Maharashtra BoardEnglish MediumSTD 12 ScienceMathsBinomial Distribution2 Marks
Question
On a multiple-choice examination with three possible answers for each of the five questions. What is the probability that a candidate would get four or more correct answers just by guessing?

Answer

Let $X=$ number of correct answers.
$p=$ probability that a candidate gets a correct answer from three possible answers.

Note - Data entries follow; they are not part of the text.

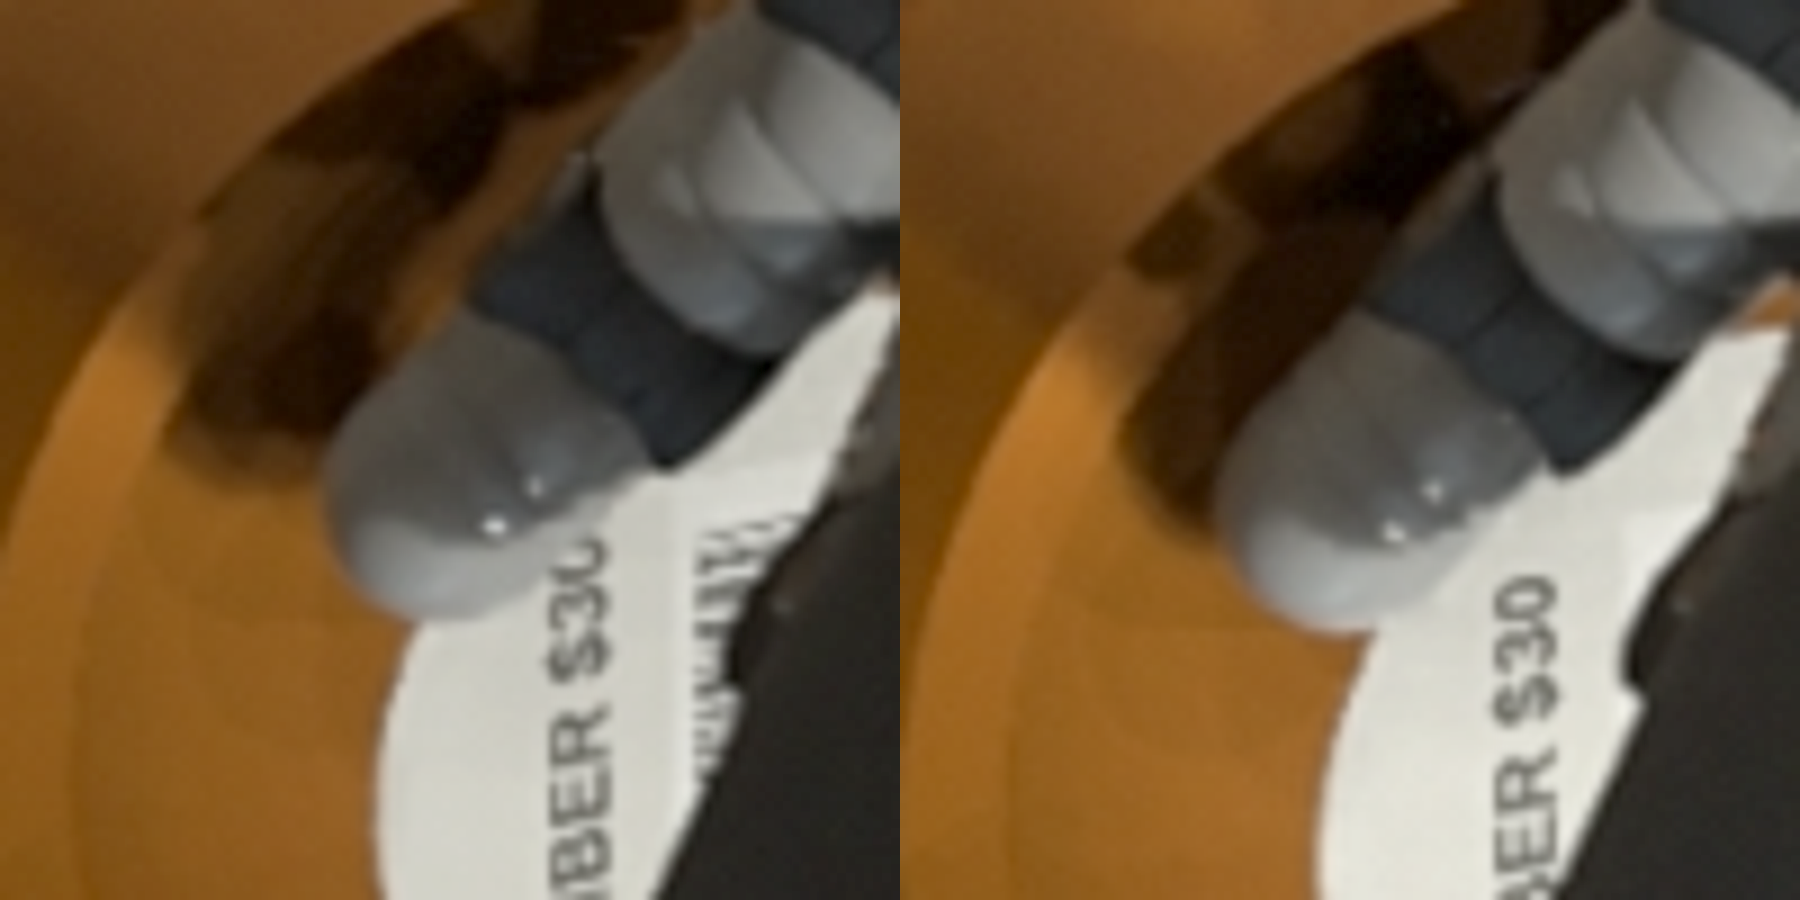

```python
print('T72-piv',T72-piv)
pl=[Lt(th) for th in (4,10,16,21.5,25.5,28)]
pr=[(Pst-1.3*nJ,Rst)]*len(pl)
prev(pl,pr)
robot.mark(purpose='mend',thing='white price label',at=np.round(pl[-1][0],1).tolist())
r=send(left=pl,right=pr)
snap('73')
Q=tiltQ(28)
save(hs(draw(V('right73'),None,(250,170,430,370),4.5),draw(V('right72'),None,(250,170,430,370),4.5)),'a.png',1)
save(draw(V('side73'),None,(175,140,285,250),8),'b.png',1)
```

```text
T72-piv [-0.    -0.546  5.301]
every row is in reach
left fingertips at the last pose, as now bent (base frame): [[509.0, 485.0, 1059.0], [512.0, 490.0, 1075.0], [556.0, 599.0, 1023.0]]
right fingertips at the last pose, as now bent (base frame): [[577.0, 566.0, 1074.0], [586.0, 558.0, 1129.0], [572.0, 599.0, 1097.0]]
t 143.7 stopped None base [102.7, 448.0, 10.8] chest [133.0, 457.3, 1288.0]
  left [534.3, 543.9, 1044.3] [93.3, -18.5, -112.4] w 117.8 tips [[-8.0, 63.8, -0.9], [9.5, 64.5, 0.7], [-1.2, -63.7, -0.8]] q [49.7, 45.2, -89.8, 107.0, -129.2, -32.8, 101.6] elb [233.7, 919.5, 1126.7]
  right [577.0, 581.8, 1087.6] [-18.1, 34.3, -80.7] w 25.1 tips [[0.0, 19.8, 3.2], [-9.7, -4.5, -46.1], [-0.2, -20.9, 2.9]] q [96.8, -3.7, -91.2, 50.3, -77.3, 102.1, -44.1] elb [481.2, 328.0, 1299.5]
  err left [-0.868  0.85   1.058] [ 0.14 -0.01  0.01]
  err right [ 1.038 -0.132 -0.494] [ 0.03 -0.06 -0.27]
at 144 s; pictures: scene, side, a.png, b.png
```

$\therefore p=\frac{1}{3}$ and $q=1-p=1-\frac{1}{3}=\frac{2}{3}$
Given: $\mathrm{n}=5$
$\therefore X \sim B\left(5, \frac{1}{3}\right)$
The p.m.f. of $X$ is given by
$P(X=x)={ }^n \mathrm{C}_x p^x q^{n-x}, x=0,1,2,4,5$
i.e. $p(x)={ }^5 C_x\left(\frac{1}{3}\right)^x\left(\frac{2}{3}\right)^{5-x}$
i.e. $p(x)={ }^5 C_x\left(\frac{1}{3}\right)\left(\frac{2}{3}\right)^{5-x} \quad, x=0,1,2,3,4,5$
$P$ (four or more correct answers) $=P[X \geq 4]$
$ =p(4)+p(5)$
$={ }^5 \mathrm{C}_4\left(\frac{1}{3}\right)^4\left(\frac{2}{3}\right)^{5-4}+{ }^5 \mathrm{C}_5\left(\frac{1}{3}\right)^5\left(\frac{2}{3}\right)^{5-5}$
$=5 \times\left(\frac{1}{3}\right)^4 \times\left(\frac{2}{3}\right)^1+1 \times\left(\frac{1}{3}\right)^5\left(\frac{2}{3}\right)^0$
$=\left(\frac{1}{3}\right)^4\left[5 \times \frac{2}{3}+\frac{1}{3}\right]$
$=\left(\frac{1}{3}\right)^4\left[\frac{10}{3}+\frac{1}{3}\right]=\frac{1}{81} \times \frac{11}{3}=\frac{11}{243} $
Hence, the probability of getting four or more correct answers $=\frac{11}{243}$.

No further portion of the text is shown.